The same cannot be said, however, when the patent owner prevails. If the patent owner prevails against Mega Giant, Inc. and there is a decision from the Federal Circuit confirming patentability of all patent claims, that decision has absolutely no preclusive effect or force for a subsequent challenge on the same patent claims in the same patent when brought by Giant Mega Corporation. In other words, challengers need to win once, while the patent owner needs to win every time.
With respect to the second issue, these Administrative Patent Judges have become the most important, influential and all-powerful judicial body in the patent world. The system of constitutional checks and balances that have been in place since Marbury v. Madison, 5 U.S. 137 (1803) has required an independent federal judiciary made up of independent constitutional officers with life tenure to exercise independent review over the functions, laws and regulations of the legislative and executive branches of government.
It is antithetical to our constitutional form of government for executive branch employees to effectively treat the decisions of Article III federal judges as merely advisory in nature. Constitutional law 101 mandates that the federal judiciary does not issue decisions that are advisory in nature, yet that is in effect what happens. A validity trial in federal court is merely a dress rehearsal.
All the evidence one needs of an agency grown too big and powerful is on display every day at the PTAB. It is well past time for Congress to fix its mess and bring sanity, and constitutional rationality back to the system for challenging the validity of patents.

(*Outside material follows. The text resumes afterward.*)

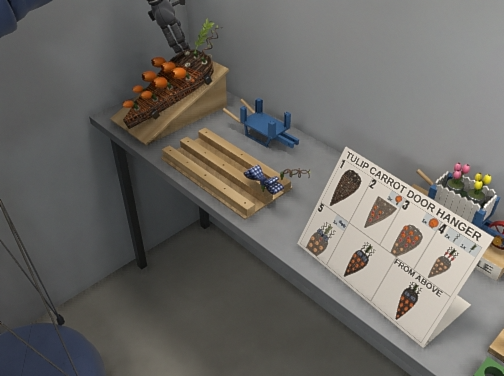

Time to Correct the America Invents Act
How did this happen? This question leads us back to the root cause – Congress. When Congress enacted the America Invents Act (AIA) it was so singularly focused on killing patent rights that it set up a two-tiered system for challenging patents. The evidence required to challenge a patent successfully and find the claims invalid in district court is much higher than the evidence required to successfully challenge and prevail at the PTAB. Patents are presumed valid in federal district court, while patents are not presumed valid at the PTAB.

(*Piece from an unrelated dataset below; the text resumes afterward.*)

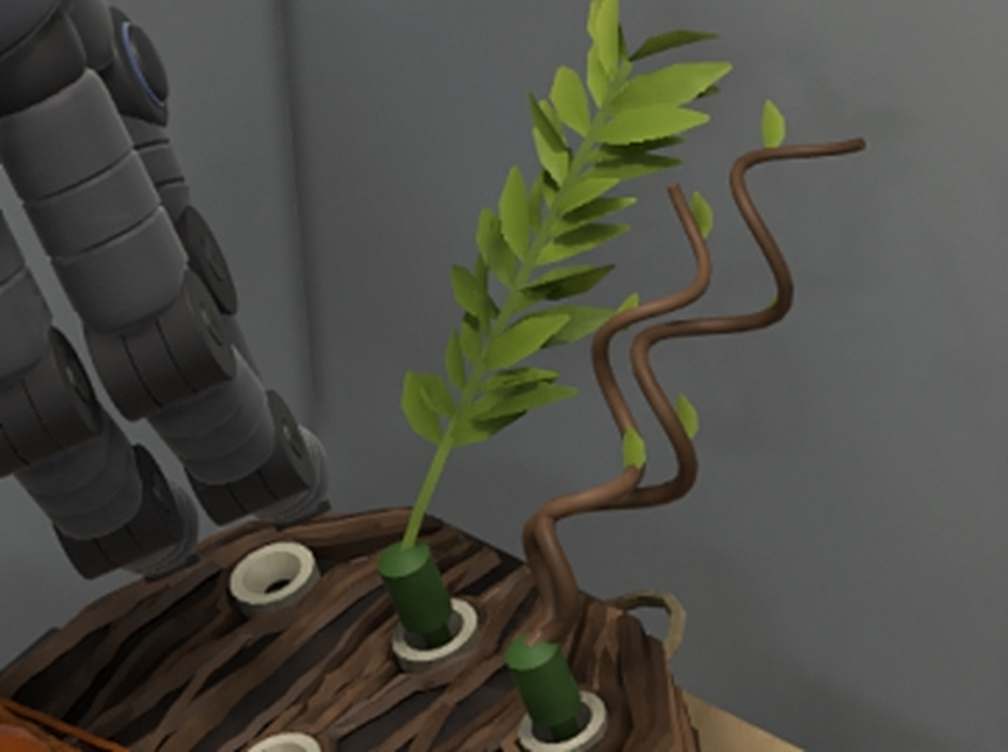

The Senate IP Subcommittee is now considering the STRONGER Patents Act, which among other things would bring much needed balance – and sanity – back to patent challenges. The STRONGER Patents Act of 2019, now in its third incarnation, would harmonize the burden of proof required to invalid patent claims between federal district courts and the PTAB. It would also eliminate the repetitive, harassing proceedings patent owners face, and it would separate the decision to institute from decisions on the merits, which is important because PTAB judges are compensated in part based on clearing cases and have a perverse incentive to institute once they have put in the time and effort to consider a petition.
It is long past time to fix the system. District courts should not be inferior to executive branch employees. That is not how the constitution envisions the role of the judiciary, at least not since Marbury v. Madison. And, the repeated decisions where patents are upheld as valid in federal court only to fall at the PTAB must come to an end if the U.S. is going to maintain a functioning patent system. Constitutional judicial officers must have the final say, not executive branch employees.